Brooklyn
Encountering Armando Guadalupe Cortés’s “Dead Parrot Radio” (on view through December 14, 2025), it is easy, perhaps inevitable, to feel like something is flying right over your head. Indiscernible sounds of parrots and people calling out to one another fill Smack Mellon’s echoey hall, occasionally in unison with the Q train’s rattle across the Manhattan Bridge. A blue-and-yellow paneled flag made of parrot feathers sways high from the ceiling toward the front and center of the space like a beckoning gesture. Cortés says that this flag, which visitors regularly misidentify as the Ukrainian flag, is a Kilo: a nautical signal that, when flown by a ship near another vessel, means “I wish to communicate with you.”

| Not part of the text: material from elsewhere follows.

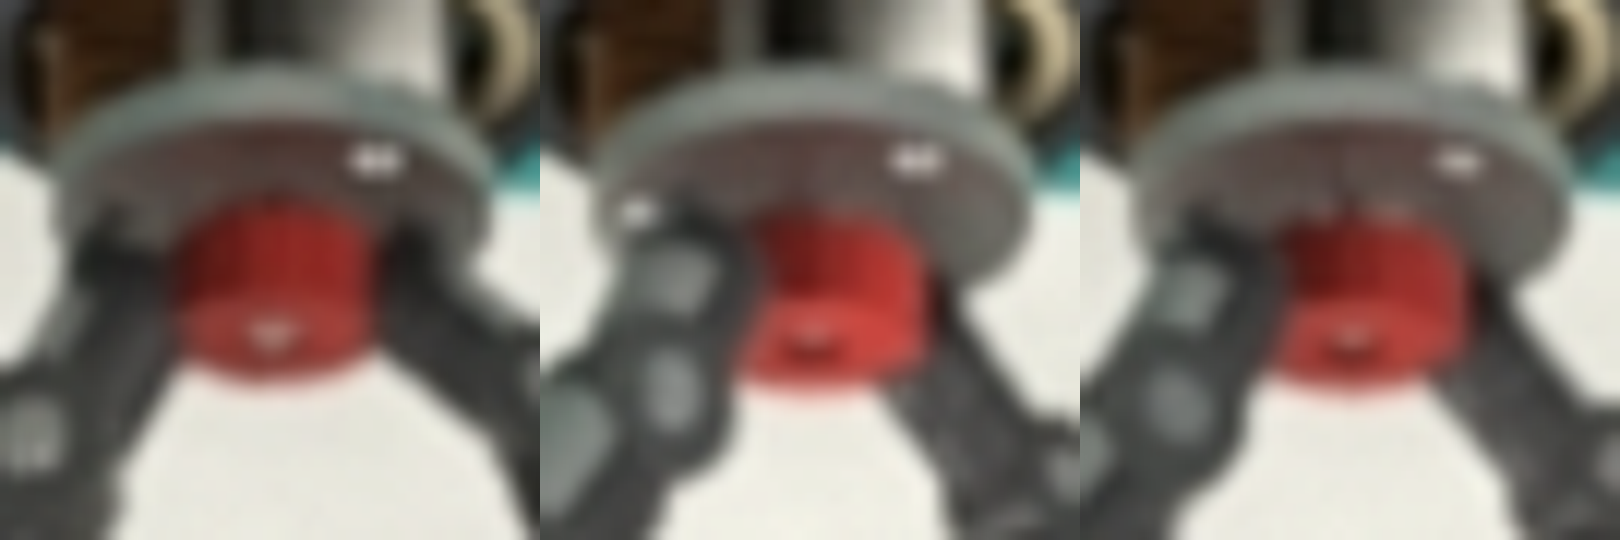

The artist, whose practice ranges from endurance performances to object-based installations, leans into such instances of misinterpretation. Drawn from family anecdotes, folkloric traditions, and personal experiences of living far away from his native Urequío—a rural farming community in Michoacán, Mexico—his current exhibition imbues each of his pieces with stories related to the tools and infrastructures on which interpersonal connectivity depends, across families, societies, and even species.
Standing tall at the entrance like a town-square monument, Weefee (all works 2025), a 16-foot-high, red-and-white-striped steel tower anchored by adobe, rebar, and taut wire cables, commemorates when the community first established reliable internet connection in 2023, making steady video-calling finally possible. Similarly, La Busqueda and La Respuesta, two sound works whose titles translate to “the search” and “the answer,” project through bullhorn speakers that reference Urequío’s most frequently used tool for disseminating information cross-town. From one side of the gallery, recordings of Cortés’s family members in the U.S. softly shout the names of those they cannot visit in Mexico because of legal status, while the chatter of his family’s pet parrots emanates from the opposite end of the space. Sometimes overlapping and other times out of sync, this indirect call-and-response evokes an atmosphere of quiet yearning, like two ships passing in the night.

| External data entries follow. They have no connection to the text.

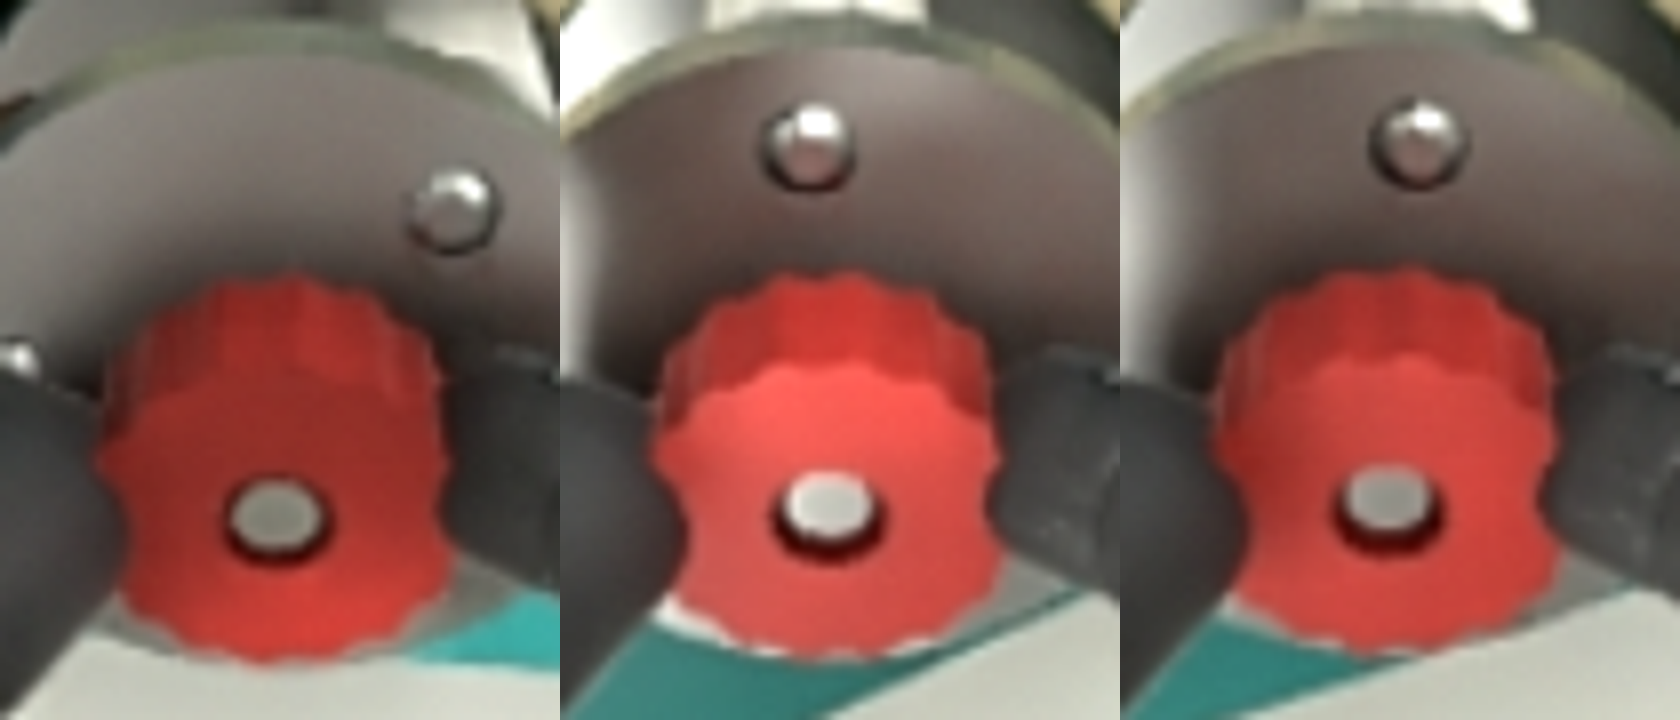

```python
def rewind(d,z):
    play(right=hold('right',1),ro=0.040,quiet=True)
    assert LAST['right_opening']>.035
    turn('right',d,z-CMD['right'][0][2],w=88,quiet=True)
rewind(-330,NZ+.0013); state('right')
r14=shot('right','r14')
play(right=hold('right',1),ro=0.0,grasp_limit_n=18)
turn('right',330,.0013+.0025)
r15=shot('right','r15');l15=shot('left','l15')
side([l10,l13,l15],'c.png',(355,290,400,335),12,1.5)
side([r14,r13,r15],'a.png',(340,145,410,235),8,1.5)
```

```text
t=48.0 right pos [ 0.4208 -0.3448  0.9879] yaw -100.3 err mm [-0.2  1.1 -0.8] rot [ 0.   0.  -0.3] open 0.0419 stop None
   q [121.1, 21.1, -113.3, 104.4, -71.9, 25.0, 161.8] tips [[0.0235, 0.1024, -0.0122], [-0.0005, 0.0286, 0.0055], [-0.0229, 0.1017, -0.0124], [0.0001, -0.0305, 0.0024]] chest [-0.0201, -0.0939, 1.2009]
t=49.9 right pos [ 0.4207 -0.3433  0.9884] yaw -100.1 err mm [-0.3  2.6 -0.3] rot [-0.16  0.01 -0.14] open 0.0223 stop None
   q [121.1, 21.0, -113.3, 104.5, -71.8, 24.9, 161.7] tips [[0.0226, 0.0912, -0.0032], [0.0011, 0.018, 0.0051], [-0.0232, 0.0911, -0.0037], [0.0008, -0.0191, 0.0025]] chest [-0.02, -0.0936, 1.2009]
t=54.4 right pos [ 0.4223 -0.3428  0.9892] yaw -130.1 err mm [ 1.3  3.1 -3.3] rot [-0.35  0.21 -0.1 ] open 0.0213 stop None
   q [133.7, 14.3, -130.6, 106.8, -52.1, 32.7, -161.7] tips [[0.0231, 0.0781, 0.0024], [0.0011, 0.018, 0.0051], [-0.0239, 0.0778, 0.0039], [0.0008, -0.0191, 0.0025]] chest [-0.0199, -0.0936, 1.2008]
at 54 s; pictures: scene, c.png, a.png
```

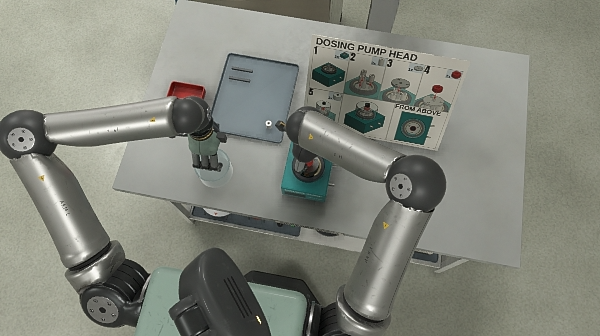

Parrot and macaw feathers feature throughout the show and relate to Cortés’s experiences of living in various U.S. cities—Los Angeles, Austin, and Brooklyn—where these tropical birds thrive in large colonies outside of their natural habitat. The exhibition title originates from his time in the Ecuadorian Amazon, where the closest he came to seeing a parrot in the wild was stumbling upon a bundle of feathers on the forest floor, after the bird had been hunted as breakfast by a local villager. Bodoquera, a wooden blow dart gun resting on a plywood stage in the center of the room, holds the place of this memory, playfully activated by Cortés during an accompanying performance. Ceramic orbs covered in blue and yellow feathers are also dispersed throughout the space; one lodged inside La Busqueda’s speaker recalls a furball obstructing an animal’s throat.
Cortés’s work renders parrots not only as metaphors for migration and adaptability, but also as proxies for human connection. While their ability to replicate human speech raises questions for the artist about what is lost in translation, his work equally reveals what is found through deliberate acts of mistranslation and futile attempts to surmount the gulfs that exist between human and animal knowledge, life and death, here and there. Built around a web of stories that simultaneously converse with and misinterpret each other, “Dead Parrot Radio” is a bittersweet meditation on the desire to understand and be understood, the inevitability of communication breakdown, and the force of longing that pulls us together in spite of it.